Green composites made of polyhydroxybutyrate and long-chain fatty acid esterified microcrystalline cellulose from pineapple leaf.

Abstract

Pineapple leaf fibres are an abundant agricultural waste product that contains 26.9% cellulose. The objective of this study was to prepare fully degradable green biocomposites made of polyhydroxybutyrate (PHB) and microcrystalline cellulose from pineapple leaf fibres (PALF-MCC). To improve compatibility with PHB, the PALF-MCC was surface modified using lauroyl chloride as an esterifying agent. The influence of the esterified PALF-MCC laurate content and changes in the film surface morphology on biocomposite properties was studied. The thermal properties obtained by differential scanning calorimetry revealed a decrease in crystallinity for all biocomposites, with 100 wt% PHB displaying the highest values, whereas 100 wt% esterified PALF-MCC laurate showed no crystallinity. The addition of esterified PALF-MCC laurate increased the degradation temperature. The maximum tensile strength and elongation at break were exhibited when adding 5% of PALF-MCC. The results demonstrated that adding esterified PALF-MCC laurate as a filler in the biocomposite film could retain a pleasant value of tensile strength and elastic modulus whereas a slight increase in elongation can help to enhance flexibility.

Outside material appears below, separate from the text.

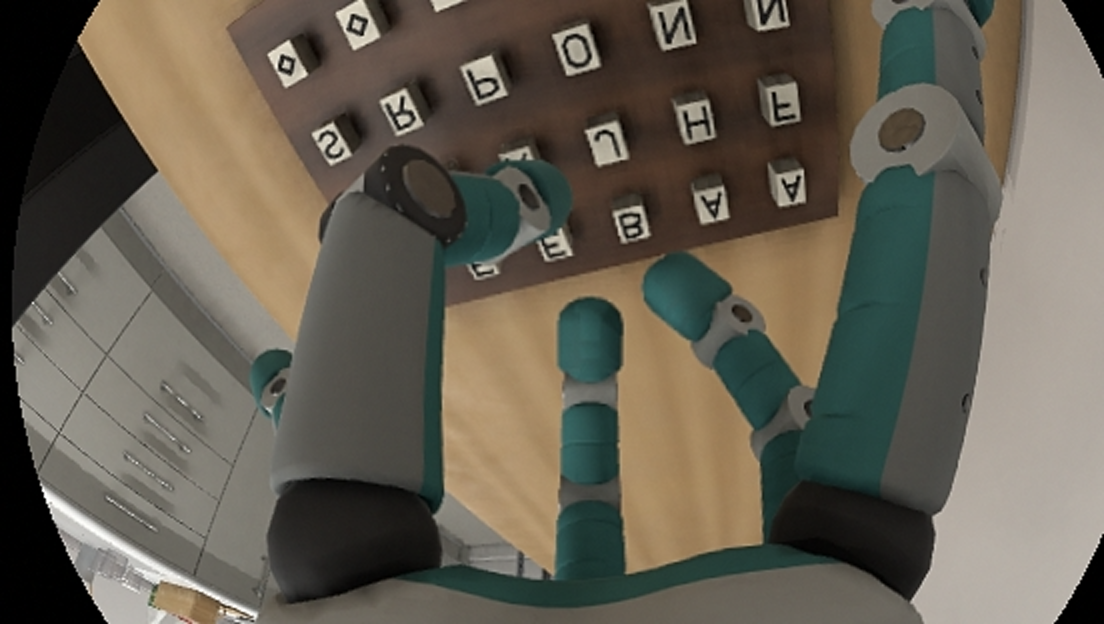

For soil burial testing, PHB/ esterified PALF-MCC laurate films with 5-20% (w/w) PALF-MCC laurate ester had higher degradation than films consisting of 100% PHB or 100% esterified PALF-MCC laurate. PHB and esterified PALF-MCC laurate derived from pineapple agricultural wastes are particularly suitable for the production of relatively low-cost biocomposite films that are 100% compostable in soil.